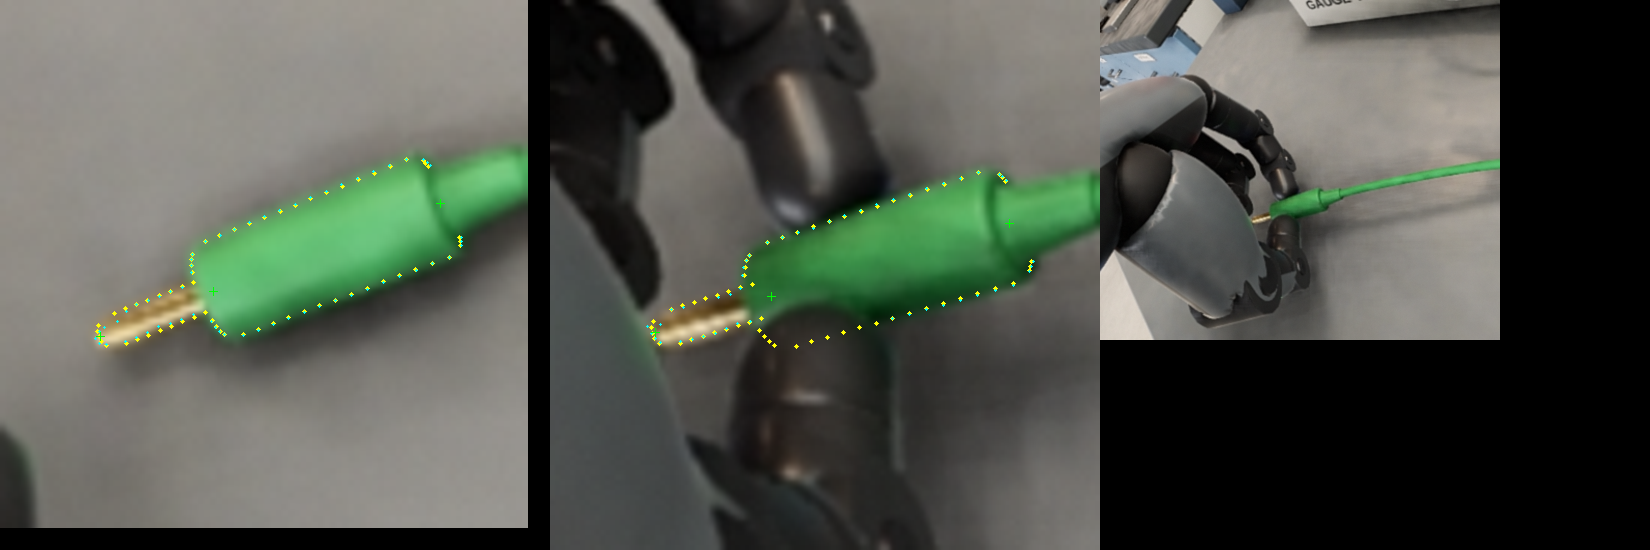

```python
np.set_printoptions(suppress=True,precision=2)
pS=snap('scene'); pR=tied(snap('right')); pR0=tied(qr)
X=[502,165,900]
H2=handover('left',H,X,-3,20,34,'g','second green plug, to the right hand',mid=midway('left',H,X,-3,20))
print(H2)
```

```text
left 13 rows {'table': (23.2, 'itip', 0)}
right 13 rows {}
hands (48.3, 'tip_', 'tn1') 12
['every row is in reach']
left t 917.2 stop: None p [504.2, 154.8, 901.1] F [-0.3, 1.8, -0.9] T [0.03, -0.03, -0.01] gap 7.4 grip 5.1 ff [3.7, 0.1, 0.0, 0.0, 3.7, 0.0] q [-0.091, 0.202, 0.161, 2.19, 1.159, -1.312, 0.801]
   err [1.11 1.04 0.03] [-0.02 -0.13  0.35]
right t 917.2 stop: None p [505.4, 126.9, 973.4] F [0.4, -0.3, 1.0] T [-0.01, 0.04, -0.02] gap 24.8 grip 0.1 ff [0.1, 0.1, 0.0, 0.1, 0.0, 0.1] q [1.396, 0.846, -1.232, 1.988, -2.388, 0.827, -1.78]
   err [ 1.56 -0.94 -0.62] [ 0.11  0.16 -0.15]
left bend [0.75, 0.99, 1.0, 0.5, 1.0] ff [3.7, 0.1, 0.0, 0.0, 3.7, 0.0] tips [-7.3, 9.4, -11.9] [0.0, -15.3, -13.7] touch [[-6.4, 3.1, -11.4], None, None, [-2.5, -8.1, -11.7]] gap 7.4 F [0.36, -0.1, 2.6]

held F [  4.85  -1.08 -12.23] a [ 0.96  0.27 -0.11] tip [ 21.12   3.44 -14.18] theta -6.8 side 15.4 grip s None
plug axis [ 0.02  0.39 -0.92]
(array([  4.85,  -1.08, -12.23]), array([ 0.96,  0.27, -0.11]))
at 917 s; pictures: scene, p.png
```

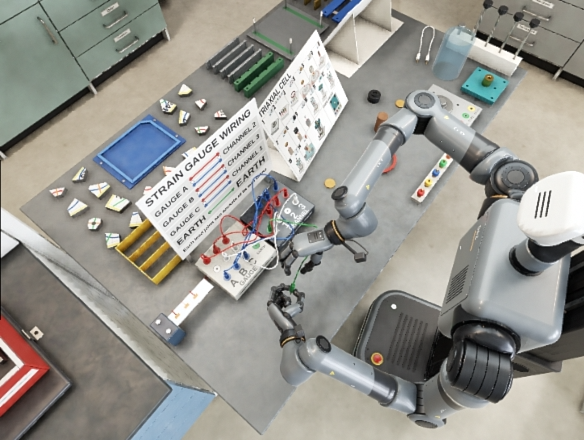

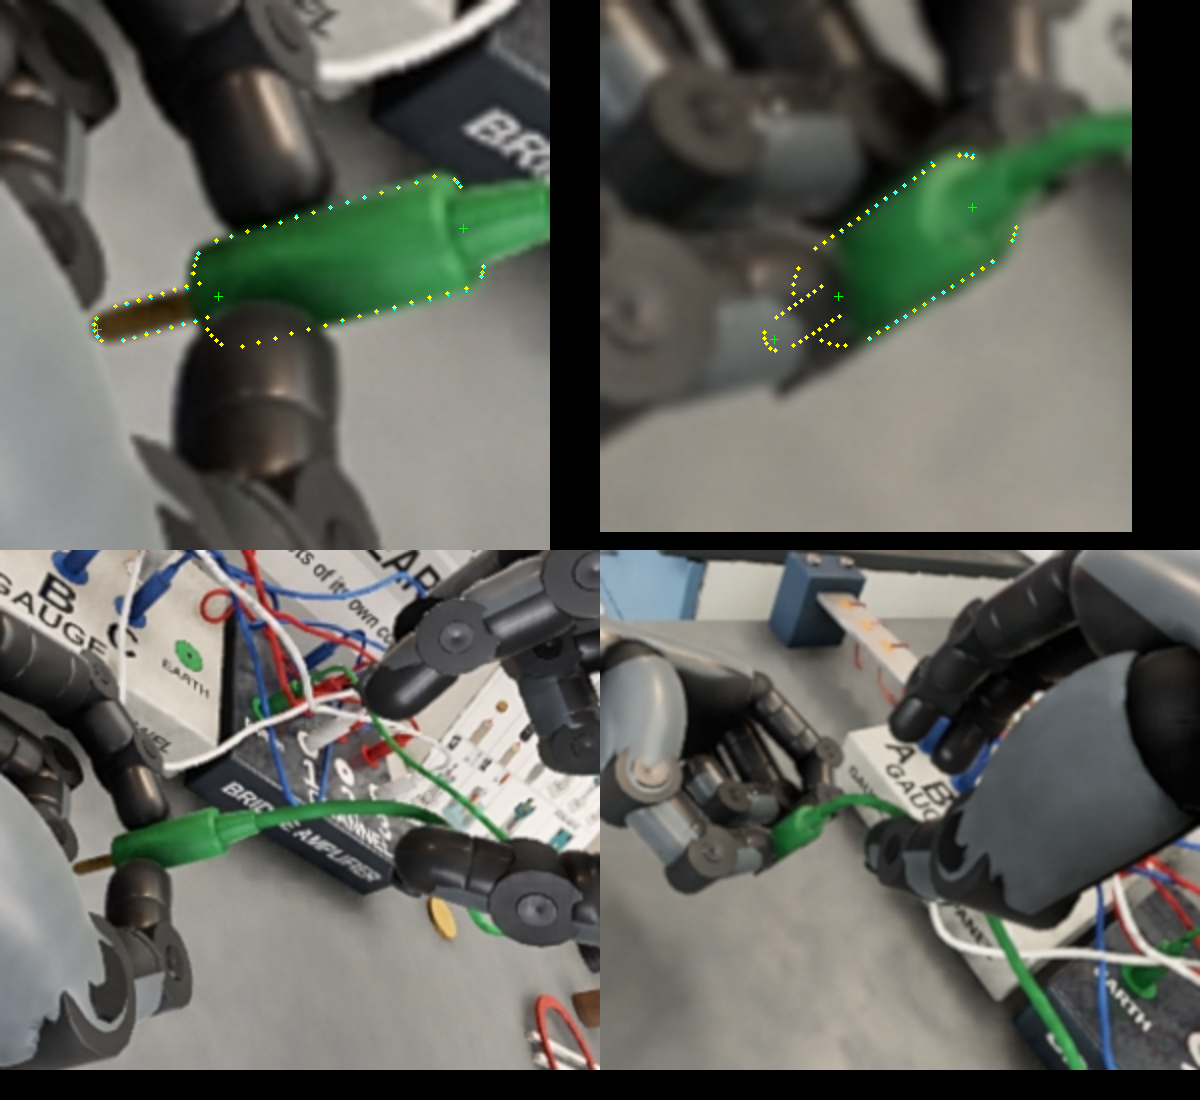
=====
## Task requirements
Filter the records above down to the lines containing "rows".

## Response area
left 13 rows {'table': (23.2, 'itip', 0)}
right 13 rows {}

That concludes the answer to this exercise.